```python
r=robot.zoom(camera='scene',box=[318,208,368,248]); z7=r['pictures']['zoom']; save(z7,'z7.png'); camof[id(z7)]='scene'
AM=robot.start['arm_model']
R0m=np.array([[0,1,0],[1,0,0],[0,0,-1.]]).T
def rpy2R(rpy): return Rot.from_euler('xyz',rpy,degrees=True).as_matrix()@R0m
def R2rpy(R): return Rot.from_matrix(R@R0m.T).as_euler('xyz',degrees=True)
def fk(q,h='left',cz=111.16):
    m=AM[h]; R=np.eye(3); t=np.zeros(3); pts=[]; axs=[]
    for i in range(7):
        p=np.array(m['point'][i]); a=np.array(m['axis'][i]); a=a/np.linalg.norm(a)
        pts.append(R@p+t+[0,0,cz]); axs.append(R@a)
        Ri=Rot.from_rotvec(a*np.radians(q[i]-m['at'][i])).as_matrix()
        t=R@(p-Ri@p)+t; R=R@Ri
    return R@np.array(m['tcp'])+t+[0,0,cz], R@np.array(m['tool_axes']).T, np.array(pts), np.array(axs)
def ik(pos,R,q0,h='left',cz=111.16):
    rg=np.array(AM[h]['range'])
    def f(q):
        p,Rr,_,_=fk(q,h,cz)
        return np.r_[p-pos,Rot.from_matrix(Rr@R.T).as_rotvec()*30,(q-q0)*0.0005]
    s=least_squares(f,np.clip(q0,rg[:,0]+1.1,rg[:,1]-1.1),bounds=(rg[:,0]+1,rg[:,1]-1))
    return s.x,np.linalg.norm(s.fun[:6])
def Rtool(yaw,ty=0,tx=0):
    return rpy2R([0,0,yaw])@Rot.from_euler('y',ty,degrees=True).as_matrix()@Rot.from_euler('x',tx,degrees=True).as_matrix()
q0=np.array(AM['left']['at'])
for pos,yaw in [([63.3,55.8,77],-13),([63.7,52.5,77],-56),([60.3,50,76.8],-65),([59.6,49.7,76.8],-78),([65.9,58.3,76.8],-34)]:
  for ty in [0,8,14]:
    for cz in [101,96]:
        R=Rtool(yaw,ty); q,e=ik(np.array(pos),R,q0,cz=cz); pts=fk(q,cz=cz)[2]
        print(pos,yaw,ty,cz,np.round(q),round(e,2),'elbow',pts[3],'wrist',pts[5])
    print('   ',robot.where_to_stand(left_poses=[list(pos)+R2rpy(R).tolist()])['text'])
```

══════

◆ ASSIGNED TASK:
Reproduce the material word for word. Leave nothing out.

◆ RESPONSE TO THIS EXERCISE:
```python
r=robot.zoom(camera='scene',box=[318,208,368,248]); z7=r['pictures']['zoom']; save(z7,'z7.png'); camof[id(z7)]='scene'
AM=robot.start['arm_model']
R0m=np.array([[0,1,0],[1,0,0],[0,0,-1.]]).T
def rpy2R(rpy): return Rot.from_euler('xyz',rpy,degrees=True).as_matrix()@R0m
def R2rpy(R): return Rot.from_matrix(R@R0m.T).as_euler('xyz',degrees=True)
def fk(q,h='left',cz=111.16):
    m=AM[h]; R=np.eye(3); t=np.zeros(3); pts=[]; axs=[]
    for i in range(7):
        p=np.array(m['point'][i]); a=np.array(m['axis'][i]); a=a/np.linalg.norm(a)
        pts.append(R@p+t+[0,0,cz]); axs.append(R@a)
        Ri=Rot.from_rotvec(a*np.radians(q[i]-m['at'][i])).as_matrix()
        t=R@(p-Ri@p)+t; R=R@Ri
    return R@np.array(m['tcp'])+t+[0,0,cz], R@np.array(m['tool_axes']).T, np.array(pts), np.array(axs)
def ik(pos,R,q0,h='left',cz=111.16):
    rg=np.array(AM[h]['range'])
    def f(q):
        p,Rr,_,_=fk(q,h,cz)
        return np.r_[p-pos,Rot.from_matrix(Rr@R.T).as_rotvec()*30,(q-q0)*0.0005]
    s=least_squares(f,np.clip(q0,rg[:,0]+1.1,rg[:,1]-1.1),bounds=(rg[:,0]+1,rg[:,1]-1))
    return s.x,np.linalg.norm(s.fun[:6])
def Rtool(yaw,ty=0,tx=0):
    return rpy2R([0,0,yaw])@Rot.from_euler('y',ty,degrees=True).as_matrix()@Rot.from_euler('x',tx,degrees=True).as_matrix()
q0=np.array(AM['left']['at'])
for pos,yaw in [([63.3,55.8,77],-13),([63.7,52.5,77],-56),([60.3,50,76.8],-65),([59.6,49.7,76.8],-78),([65.9,58.3,76.8],-34)]:
  for ty in [0,8,14]:
    for cz in [101,96]:
        R=Rtool(yaw,ty); q,e=ik(np.array(pos),R,q0,cz=cz); pts=fk(q,cz=cz)[2]
        print(pos,yaw,ty,cz,np.round(q),round(e,2),'elbow',pts[3],'wrist',pts[5])
    print('   ',robot.where_to_stand(left_poses=[list(pos)+R2rpy(R).tolist()])['text'])
```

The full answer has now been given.